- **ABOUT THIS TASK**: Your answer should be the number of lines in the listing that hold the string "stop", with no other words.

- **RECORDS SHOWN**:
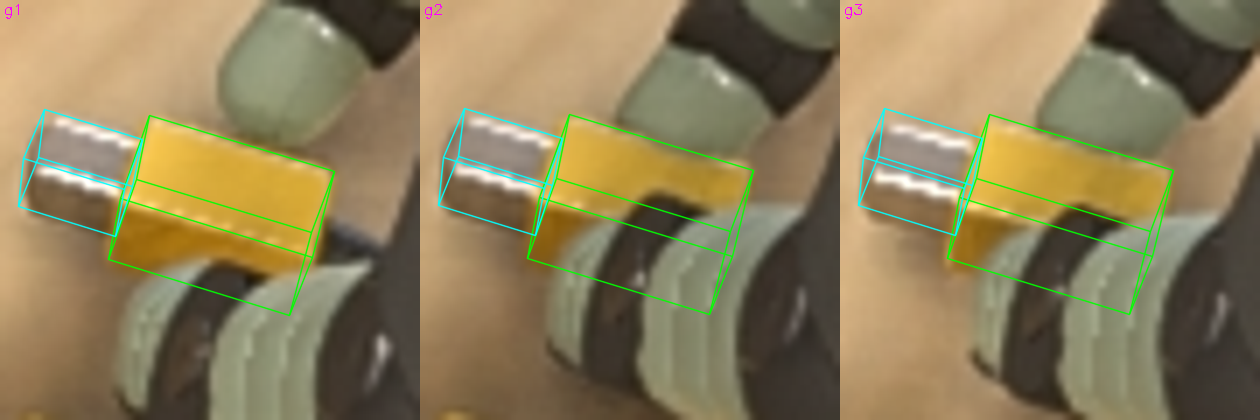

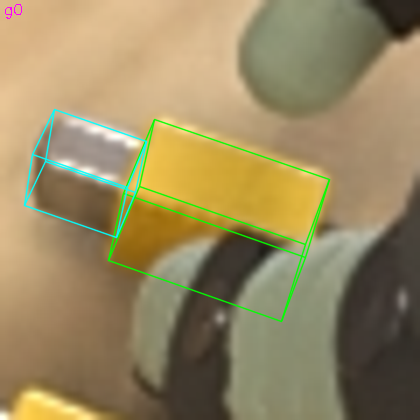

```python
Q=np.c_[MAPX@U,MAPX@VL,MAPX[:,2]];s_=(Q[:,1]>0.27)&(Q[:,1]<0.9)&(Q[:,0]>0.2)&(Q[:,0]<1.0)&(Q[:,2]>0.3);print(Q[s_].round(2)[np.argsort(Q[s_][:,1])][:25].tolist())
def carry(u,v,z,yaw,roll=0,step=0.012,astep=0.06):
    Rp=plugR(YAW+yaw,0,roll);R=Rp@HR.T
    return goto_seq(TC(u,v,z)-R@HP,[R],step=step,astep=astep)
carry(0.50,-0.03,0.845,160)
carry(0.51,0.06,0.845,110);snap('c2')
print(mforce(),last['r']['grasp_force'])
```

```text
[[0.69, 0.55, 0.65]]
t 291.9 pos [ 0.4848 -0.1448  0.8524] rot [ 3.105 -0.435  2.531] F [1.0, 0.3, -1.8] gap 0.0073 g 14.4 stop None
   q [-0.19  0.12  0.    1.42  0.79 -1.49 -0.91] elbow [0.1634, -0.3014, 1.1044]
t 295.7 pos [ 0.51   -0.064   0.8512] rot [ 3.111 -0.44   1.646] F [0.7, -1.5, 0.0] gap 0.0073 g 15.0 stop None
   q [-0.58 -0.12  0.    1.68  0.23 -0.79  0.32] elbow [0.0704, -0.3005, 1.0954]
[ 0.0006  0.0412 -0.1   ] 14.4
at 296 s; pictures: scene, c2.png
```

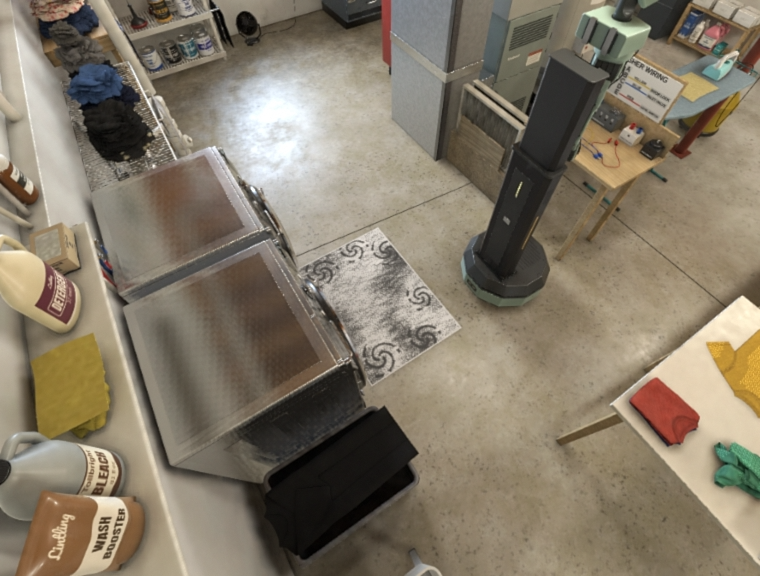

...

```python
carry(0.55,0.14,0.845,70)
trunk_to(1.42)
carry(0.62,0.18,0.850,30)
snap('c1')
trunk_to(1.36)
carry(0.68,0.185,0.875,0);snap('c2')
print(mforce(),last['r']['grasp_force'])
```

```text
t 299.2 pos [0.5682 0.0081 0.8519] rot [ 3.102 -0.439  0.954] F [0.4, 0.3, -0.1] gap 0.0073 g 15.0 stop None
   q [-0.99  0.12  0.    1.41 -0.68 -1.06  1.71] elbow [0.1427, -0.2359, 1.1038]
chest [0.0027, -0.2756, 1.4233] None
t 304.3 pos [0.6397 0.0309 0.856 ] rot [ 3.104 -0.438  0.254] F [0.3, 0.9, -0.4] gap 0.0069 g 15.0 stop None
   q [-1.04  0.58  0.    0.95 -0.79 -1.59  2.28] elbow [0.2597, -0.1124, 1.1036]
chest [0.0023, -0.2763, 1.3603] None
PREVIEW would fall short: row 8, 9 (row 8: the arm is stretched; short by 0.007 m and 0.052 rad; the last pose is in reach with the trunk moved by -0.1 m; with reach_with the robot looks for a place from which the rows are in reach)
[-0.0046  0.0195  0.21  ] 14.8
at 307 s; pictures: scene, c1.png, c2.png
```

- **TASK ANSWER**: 4